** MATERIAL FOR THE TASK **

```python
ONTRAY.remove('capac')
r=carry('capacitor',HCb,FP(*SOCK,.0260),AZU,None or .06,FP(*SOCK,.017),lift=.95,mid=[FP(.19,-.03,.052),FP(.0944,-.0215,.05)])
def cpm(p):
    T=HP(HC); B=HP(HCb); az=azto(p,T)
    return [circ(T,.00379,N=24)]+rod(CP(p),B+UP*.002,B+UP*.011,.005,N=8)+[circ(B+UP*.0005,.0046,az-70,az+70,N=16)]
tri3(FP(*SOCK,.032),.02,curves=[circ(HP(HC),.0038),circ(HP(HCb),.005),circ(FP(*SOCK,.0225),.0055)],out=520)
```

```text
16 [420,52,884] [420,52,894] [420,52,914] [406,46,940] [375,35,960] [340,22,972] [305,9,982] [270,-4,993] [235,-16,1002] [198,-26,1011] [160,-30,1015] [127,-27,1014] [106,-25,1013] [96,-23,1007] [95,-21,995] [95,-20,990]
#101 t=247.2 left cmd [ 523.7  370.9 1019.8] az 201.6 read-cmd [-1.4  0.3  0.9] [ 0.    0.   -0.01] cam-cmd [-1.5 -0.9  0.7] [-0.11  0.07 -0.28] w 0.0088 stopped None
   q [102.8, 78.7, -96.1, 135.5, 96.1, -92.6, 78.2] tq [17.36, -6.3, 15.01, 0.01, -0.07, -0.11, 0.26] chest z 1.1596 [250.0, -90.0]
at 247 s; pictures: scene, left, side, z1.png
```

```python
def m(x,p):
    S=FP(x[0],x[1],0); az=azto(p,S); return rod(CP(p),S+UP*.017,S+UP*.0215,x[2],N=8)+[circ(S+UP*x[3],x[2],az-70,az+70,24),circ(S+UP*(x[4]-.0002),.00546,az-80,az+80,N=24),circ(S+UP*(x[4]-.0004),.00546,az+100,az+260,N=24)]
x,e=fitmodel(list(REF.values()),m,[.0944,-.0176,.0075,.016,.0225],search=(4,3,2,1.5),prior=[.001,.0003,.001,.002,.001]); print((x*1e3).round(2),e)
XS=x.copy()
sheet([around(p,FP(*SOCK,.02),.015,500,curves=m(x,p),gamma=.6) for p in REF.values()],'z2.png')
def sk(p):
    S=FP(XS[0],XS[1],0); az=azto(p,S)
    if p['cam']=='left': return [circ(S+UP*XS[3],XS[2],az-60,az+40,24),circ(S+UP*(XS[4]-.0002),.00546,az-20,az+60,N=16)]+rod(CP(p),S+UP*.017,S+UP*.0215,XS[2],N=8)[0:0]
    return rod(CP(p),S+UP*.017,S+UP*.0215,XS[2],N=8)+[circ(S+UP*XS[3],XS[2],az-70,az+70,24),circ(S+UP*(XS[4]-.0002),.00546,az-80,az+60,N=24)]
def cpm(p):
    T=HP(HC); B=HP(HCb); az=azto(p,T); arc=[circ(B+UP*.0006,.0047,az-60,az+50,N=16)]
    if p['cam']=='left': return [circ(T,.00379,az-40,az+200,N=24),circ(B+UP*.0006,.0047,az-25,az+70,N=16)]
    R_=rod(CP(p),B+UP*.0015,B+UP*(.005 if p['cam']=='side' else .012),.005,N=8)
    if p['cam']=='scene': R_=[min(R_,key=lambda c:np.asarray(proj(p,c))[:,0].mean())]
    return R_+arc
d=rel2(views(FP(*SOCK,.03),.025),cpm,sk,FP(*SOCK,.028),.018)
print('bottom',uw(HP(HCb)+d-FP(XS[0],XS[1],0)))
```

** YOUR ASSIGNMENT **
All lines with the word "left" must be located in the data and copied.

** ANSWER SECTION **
#101 t=247.2 left cmd [ 523.7  370.9 1019.8] az 201.6 read-cmd [-1.4  0.3  0.9] [ 0.    0.   -0.01] cam-cmd [-1.5 -0.9  0.7] [-0.11  0.07 -0.28] w 0.0088 stopped None
at 247 s; pictures: scene, left, side, z1.png
    if p['cam']=='left': return [circ(S+UP*XS[3],XS[2],az-60,az+40,24),circ(S+UP*(XS[4]-.0002),.00546,az-20,az+60,N=16)]+rod(CP(p),S+UP*.017,S+UP*.0215,XS[2],N=8)[0:0]
    if p['cam']=='left': return [circ(T,.00379,az-40,az+200,N=24),circ(B+UP*.0006,.0047,az-25,az+70,N=16)]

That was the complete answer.